Anemia diketahui sebagai faktor risiko terhadap luaran yang buruk pada pasien yang menjalani
operasi jantung.

Pasien harus mendapat terapi terhadap penyebab anemia sambil meningkatkan eritropoiesis
sebelum operasi. Anemia preoperatif yang tidak ditangani dianggap substandar secara klinis.
Anemia preoperatif harus dianggap sebagai kontraindikasi terhadap operasi elektif yang besar.
Banyak dokter mempercayai (dengan salah) bahwa transfusi darah alogenik adalah solusi dari
segala masalah anemia. Kebiasaan untuk memberikan transfusi darah tanpa pemilahan lebih
lanjut tidak didukung oleh bukti-bukti terbaru. Kombinasi anemia dan transfusi darah membawa
risiko yang lebih tinggi dibandingkan paparan terhadap anemia atau transfusi darah saja.

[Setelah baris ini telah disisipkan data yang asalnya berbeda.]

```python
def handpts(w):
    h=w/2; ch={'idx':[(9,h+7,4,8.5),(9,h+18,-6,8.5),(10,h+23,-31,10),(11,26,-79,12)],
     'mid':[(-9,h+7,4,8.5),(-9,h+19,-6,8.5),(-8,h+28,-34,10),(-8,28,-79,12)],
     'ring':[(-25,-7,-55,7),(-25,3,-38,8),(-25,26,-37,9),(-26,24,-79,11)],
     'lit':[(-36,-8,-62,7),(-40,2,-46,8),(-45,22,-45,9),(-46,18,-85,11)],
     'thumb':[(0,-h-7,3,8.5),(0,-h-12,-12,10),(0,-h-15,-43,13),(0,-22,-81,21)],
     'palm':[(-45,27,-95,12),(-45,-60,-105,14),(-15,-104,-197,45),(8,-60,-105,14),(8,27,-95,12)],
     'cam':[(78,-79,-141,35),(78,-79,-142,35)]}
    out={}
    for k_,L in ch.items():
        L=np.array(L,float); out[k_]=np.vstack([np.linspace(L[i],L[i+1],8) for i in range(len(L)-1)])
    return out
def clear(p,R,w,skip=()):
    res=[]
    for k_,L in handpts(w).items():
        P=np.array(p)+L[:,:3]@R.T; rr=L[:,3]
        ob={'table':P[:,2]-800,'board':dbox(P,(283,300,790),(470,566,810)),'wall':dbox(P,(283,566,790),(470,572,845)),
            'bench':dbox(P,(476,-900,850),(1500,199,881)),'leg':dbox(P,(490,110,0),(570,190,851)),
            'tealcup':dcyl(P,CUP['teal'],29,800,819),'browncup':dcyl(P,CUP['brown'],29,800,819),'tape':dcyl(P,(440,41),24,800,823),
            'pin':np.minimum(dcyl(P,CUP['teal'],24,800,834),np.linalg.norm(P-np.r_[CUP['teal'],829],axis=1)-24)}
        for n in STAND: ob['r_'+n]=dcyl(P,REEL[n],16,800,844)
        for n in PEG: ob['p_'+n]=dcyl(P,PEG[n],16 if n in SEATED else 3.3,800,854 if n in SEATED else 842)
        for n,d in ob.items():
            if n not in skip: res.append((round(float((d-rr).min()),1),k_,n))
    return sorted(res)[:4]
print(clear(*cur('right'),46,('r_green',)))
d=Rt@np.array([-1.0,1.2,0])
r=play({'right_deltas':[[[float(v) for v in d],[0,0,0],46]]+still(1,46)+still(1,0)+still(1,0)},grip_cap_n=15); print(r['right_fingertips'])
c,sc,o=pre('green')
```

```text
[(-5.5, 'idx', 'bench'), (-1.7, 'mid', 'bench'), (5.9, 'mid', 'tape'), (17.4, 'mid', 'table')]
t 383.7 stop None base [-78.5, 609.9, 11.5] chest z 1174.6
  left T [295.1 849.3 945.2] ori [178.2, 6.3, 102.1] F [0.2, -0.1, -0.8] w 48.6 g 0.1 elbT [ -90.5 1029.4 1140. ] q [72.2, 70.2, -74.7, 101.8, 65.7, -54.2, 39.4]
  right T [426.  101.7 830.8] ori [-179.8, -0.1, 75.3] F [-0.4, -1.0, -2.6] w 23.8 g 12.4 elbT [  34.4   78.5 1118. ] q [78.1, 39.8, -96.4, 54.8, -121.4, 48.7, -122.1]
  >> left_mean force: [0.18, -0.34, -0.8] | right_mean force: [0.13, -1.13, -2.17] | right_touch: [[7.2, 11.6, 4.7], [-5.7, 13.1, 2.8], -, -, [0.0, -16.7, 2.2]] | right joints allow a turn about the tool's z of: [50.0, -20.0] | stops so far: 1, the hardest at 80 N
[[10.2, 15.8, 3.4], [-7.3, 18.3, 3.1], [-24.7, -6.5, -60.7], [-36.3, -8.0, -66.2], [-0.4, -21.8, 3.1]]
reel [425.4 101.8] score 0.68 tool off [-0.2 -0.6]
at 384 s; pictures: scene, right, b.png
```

Anemia perioperatif yang cukup parah hingga menimbulkan hipoksia dan disfungsi organ harus
diterapi menggunakan transfusi darah. Keputusan untuk transfusi harus berdasarkan panduan
dan algoritma yang sesuai dengan konteks pasien yang diterapi. Panduan tatalaksana harus
dikembangkan secara khusus bagi pasien yang menjalani operasi jantung. Bukti-bukti yang ada
mendukung manfaat program PBM untuk terapi anemia, menghindari kebutuhan transfusi darah
alogenik, dan memperbaiki luaran pasien.